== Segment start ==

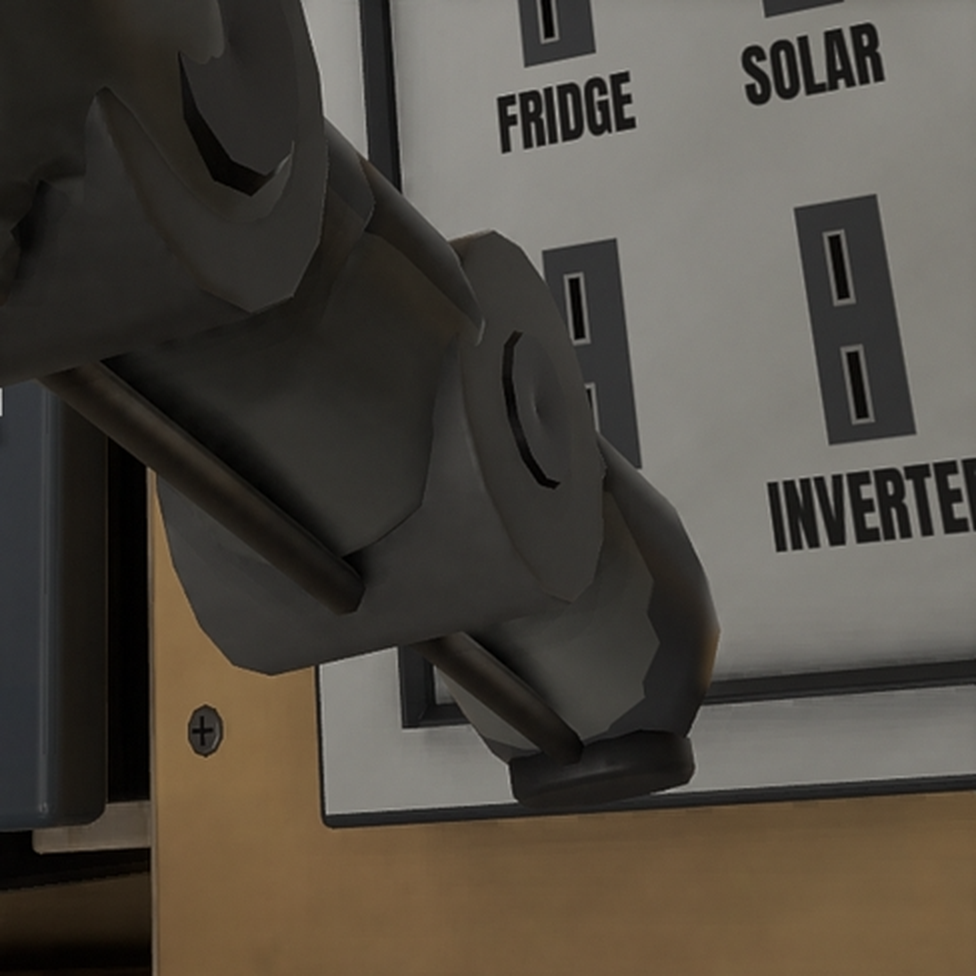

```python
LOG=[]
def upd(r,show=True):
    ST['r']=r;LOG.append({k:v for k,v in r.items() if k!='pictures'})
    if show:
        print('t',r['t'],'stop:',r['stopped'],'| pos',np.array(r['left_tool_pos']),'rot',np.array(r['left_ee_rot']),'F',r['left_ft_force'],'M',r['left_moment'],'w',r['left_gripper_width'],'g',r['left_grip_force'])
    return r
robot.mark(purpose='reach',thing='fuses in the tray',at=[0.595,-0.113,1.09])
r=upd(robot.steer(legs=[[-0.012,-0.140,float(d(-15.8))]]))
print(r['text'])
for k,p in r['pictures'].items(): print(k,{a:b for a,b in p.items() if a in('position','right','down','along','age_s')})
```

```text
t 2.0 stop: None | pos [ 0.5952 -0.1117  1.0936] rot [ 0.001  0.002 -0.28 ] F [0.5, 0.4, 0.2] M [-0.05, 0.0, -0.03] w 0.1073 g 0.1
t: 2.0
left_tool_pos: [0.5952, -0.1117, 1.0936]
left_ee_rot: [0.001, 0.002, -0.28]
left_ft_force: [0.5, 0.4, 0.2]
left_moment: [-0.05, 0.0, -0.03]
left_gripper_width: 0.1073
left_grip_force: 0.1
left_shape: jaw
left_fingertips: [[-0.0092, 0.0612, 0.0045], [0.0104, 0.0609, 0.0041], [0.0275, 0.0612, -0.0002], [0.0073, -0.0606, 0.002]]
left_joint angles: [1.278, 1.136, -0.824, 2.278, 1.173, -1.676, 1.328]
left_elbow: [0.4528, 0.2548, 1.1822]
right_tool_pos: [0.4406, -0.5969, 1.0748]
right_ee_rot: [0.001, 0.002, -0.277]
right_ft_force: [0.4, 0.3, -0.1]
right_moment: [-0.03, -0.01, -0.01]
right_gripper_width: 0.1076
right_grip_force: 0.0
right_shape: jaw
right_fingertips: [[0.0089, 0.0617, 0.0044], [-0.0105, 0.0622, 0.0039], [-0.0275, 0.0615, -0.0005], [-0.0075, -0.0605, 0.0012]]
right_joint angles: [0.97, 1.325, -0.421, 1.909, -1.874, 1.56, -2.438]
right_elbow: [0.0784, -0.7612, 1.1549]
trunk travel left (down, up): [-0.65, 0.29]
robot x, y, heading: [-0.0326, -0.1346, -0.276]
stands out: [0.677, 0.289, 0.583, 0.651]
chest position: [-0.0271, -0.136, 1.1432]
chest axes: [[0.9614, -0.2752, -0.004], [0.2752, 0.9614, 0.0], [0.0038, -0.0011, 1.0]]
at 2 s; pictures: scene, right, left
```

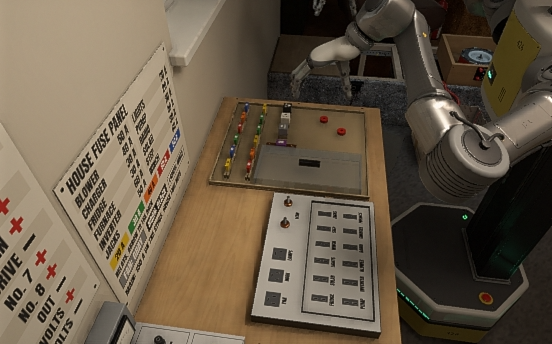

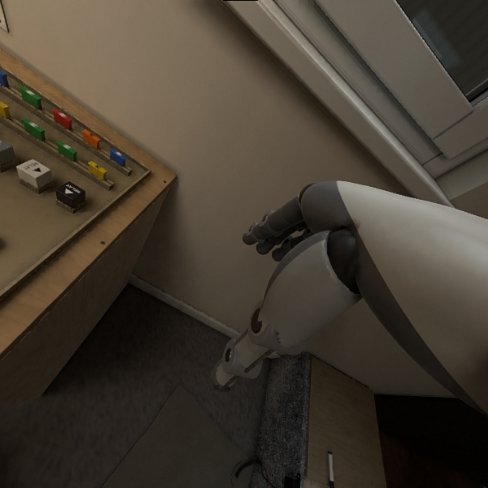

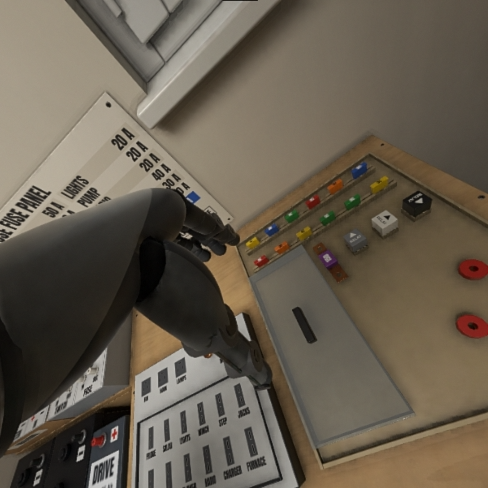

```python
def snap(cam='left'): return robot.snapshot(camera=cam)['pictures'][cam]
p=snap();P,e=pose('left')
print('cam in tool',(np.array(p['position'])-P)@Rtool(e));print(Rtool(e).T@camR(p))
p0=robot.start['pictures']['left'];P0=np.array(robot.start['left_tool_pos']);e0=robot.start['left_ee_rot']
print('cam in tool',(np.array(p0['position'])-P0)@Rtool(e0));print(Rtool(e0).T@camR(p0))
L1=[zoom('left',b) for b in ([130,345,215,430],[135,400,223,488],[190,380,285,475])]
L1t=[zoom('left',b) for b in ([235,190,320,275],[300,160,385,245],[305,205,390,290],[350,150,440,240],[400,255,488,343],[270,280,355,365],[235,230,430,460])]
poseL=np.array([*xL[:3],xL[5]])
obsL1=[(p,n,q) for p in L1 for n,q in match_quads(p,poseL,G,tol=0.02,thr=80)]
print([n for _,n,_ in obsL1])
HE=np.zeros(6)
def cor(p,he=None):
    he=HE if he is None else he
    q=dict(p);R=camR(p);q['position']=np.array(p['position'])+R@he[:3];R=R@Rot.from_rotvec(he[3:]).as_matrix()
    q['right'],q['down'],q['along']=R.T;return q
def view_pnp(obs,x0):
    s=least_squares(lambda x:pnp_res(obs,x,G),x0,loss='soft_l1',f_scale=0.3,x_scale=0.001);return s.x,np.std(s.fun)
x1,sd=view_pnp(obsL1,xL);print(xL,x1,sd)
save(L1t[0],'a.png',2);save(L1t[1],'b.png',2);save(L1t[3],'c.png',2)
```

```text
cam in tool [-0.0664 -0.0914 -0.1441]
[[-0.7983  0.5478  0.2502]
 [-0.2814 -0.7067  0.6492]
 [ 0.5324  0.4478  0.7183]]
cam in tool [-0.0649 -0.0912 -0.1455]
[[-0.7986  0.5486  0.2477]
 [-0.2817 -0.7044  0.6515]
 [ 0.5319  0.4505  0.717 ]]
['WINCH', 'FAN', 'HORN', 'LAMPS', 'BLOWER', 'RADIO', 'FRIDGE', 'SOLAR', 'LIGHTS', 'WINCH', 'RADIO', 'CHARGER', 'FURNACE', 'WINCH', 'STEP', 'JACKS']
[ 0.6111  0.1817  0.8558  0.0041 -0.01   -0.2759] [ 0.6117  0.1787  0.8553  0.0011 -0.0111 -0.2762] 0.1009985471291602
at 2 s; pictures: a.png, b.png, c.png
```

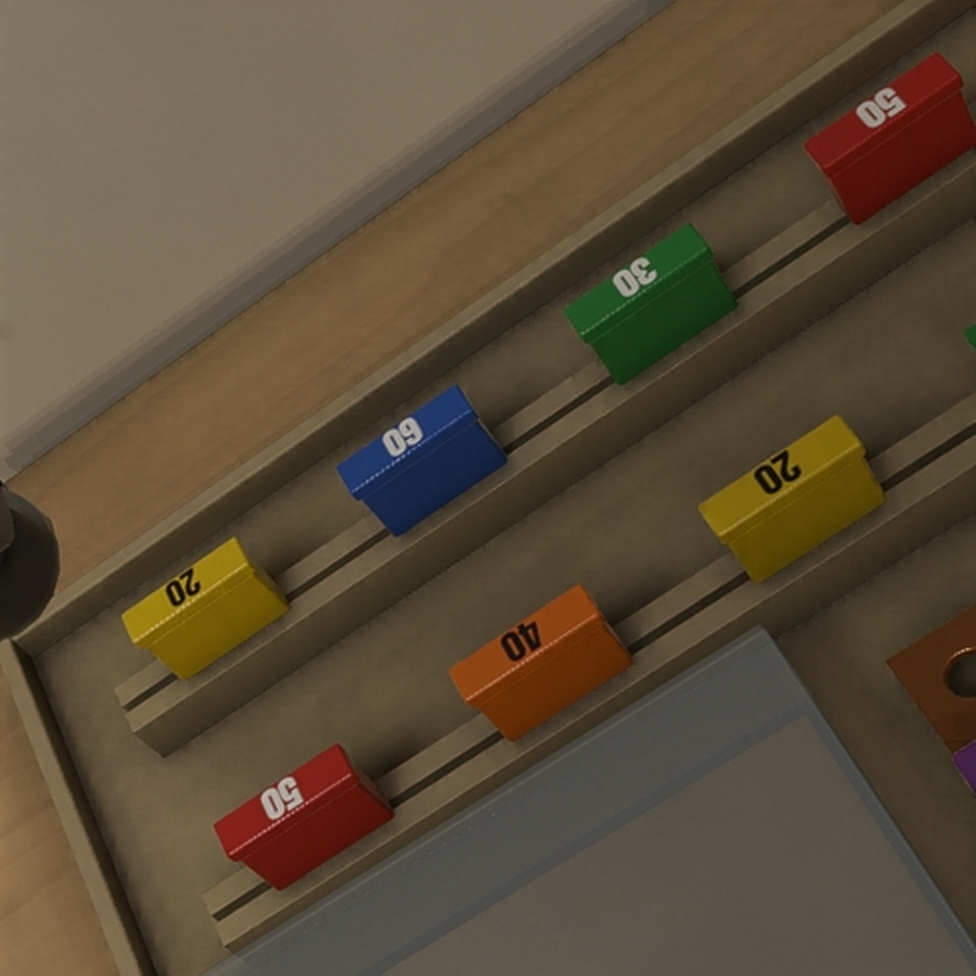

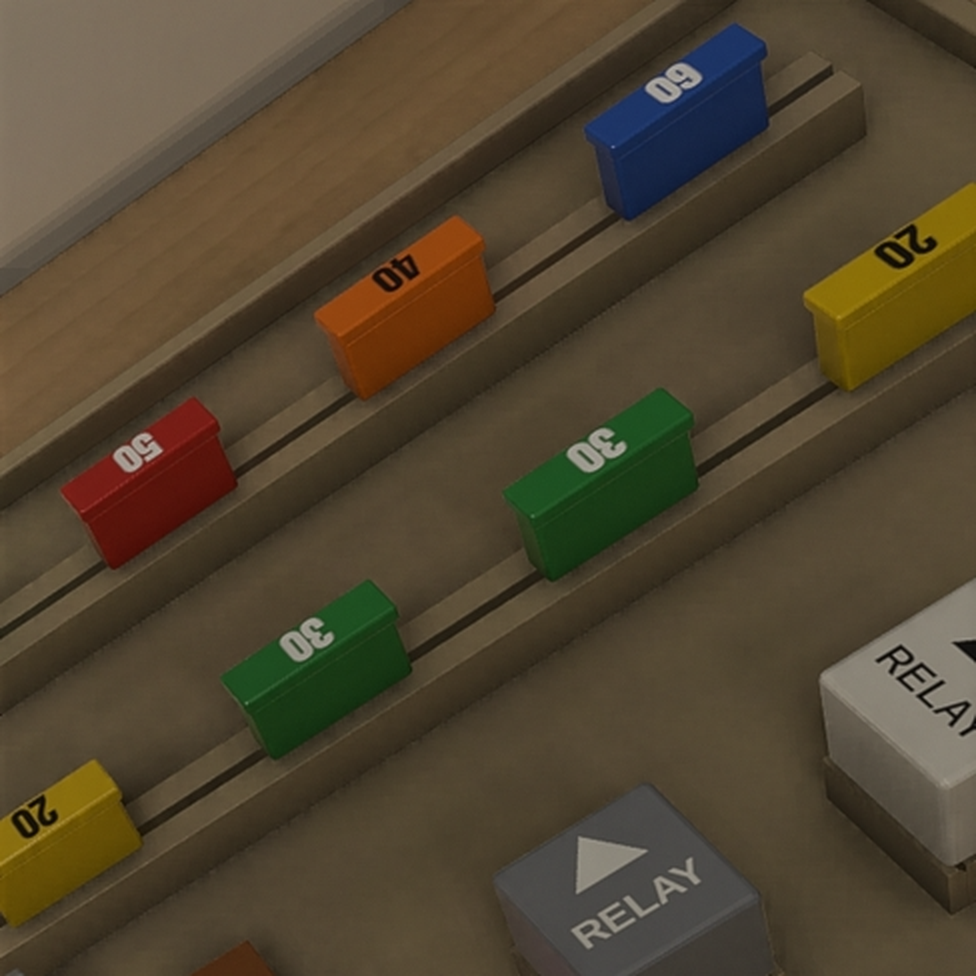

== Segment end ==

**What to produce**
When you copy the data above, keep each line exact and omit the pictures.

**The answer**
```python
LOG=[]
def upd(r,show=True):
    ST['r']=r;LOG.append({k:v for k,v in r.items() if k!='pictures'})
    if show:
        print('t',r['t'],'stop:',r['stopped'],'| pos',np.array(r['left_tool_pos']),'rot',np.array(r['left_ee_rot']),'F',r['left_ft_force'],'M',r['left_moment'],'w',r['left_gripper_width'],'g',r['left_grip_force'])
    return r
robot.mark(purpose='reach',thing='fuses in the tray',at=[0.595,-0.113,1.09])
r=upd(robot.steer(legs=[[-0.012,-0.140,float(d(-15.8))]]))
print(r['text'])
for k,p in r['pictures'].items(): print(k,{a:b for a,b in p.items() if a in('position','right','down','along','age_s')})
```

```text
t 2.0 stop: None | pos [ 0.5952 -0.1117  1.0936] rot [ 0.001  0.002 -0.28 ] F [0.5, 0.4, 0.2] M [-0.05, 0.0, -0.03] w 0.1073 g 0.1
t: 2.0
left_tool_pos: [0.5952, -0.1117, 1.0936]
left_ee_rot: [0.001, 0.002, -0.28]
left_ft_force: [0.5, 0.4, 0.2]
left_moment: [-0.05, 0.0, -0.03]
left_gripper_width: 0.1073
left_grip_force: 0.1
left_shape: jaw
left_fingertips: [[-0.0092, 0.0612, 0.0045], [0.0104, 0.0609, 0.0041], [0.0275, 0.0612, -0.0002], [0.0073, -0.0606, 0.002]]
left_joint angles: [1.278, 1.136, -0.824, 2.278, 1.173, -1.676, 1.328]
left_elbow: [0.4528, 0.2548, 1.1822]
right_tool_pos: [0.4406, -0.5969, 1.0748]
right_ee_rot: [0.001, 0.002, -0.277]
right_ft_force: [0.4, 0.3, -0.1]
right_moment: [-0.03, -0.01, -0.01]
right_gripper_width: 0.1076
right_grip_force: 0.0
right_shape: jaw
right_fingertips: [[0.0089, 0.0617, 0.0044], [-0.0105, 0.0622, 0.0039], [-0.0275, 0.0615, -0.0005], [-0.0075, -0.0605, 0.0012]]
right_joint angles: [0.97, 1.325, -0.421, 1.909, -1.874, 1.56, -2.438]
right_elbow: [0.0784, -0.7612, 1.1549]
trunk travel left (down, up): [-0.65, 0.29]
robot x, y, heading: [-0.0326, -0.1346, -0.276]
stands out: [0.677, 0.289, 0.583, 0.651]
chest position: [-0.0271, -0.136, 1.1432]
chest axes: [[0.9614, -0.2752, -0.004], [0.2752, 0.9614, 0.0], [0.0038, -0.0011, 1.0]]
at 2 s; pictures: scene, right, left
```




```python
def snap(cam='left'): return robot.snapshot(camera=cam)['pictures'][cam]
p=snap();P,e=pose('left')
print('cam in tool',(np.array(p['position'])-P)@Rtool(e));print(Rtool(e).T@camR(p))
p0=robot.start['pictures']['left'];P0=np.array(robot.start['left_tool_pos']);e0=robot.start['left_ee_rot']
print('cam in tool',(np.array(p0['position'])-P0)@Rtool(e0));print(Rtool(e0).T@camR(p0))
L1=[zoom('left',b) for b in ([130,345,215,430],[135,400,223,488],[190,380,285,475])]
L1t=[zoom('left',b) for b in ([235,190,320,275],[300,160,385,245],[305,205,390,290],[350,150,440,240],[400,255,488,343],[270,280,355,365],[235,230,430,460])]
poseL=np.array([*xL[:3],xL[5]])
obsL1=[(p,n,q) for p in L1 for n,q in match_quads(p,poseL,G,tol=0.02,thr=80)]
print([n for _,n,_ in obsL1])
HE=np.zeros(6)
def cor(p,he=None):
    he=HE if he is None else he
    q=dict(p);R=camR(p);q['position']=np.array(p['position'])+R@he[:3];R=R@Rot.from_rotvec(he[3:]).as_matrix()
    q['right'],q['down'],q['along']=R.T;return q
def view_pnp(obs,x0):
    s=least_squares(lambda x:pnp_res(obs,x,G),x0,loss='soft_l1',f_scale=0.3,x_scale=0.001);return s.x,np.std(s.fun)
x1,sd=view_pnp(obsL1,xL);print(xL,x1,sd)
save(L1t[0],'a.png',2);save(L1t[1],'b.png',2);save(L1t[3],'c.png',2)
```

```text
cam in tool [-0.0664 -0.0914 -0.1441]
[[-0.7983  0.5478  0.2502]
 [-0.2814 -0.7067  0.6492]
 [ 0.5324  0.4478  0.7183]]
cam in tool [-0.0649 -0.0912 -0.1455]
[[-0.7986  0.5486  0.2477]
 [-0.2817 -0.7044  0.6515]
 [ 0.5319  0.4505  0.717 ]]
['WINCH', 'FAN', 'HORN', 'LAMPS', 'BLOWER', 'RADIO', 'FRIDGE', 'SOLAR', 'LIGHTS', 'WINCH', 'RADIO', 'CHARGER', 'FURNACE', 'WINCH', 'STEP', 'JACKS']
[ 0.6111  0.1817  0.8558  0.0041 -0.01   -0.2759] [ 0.6117  0.1787  0.8553  0.0011 -0.0111 -0.2762] 0.1009985471291602
at 2 s; pictures: a.png, b.png, c.png
```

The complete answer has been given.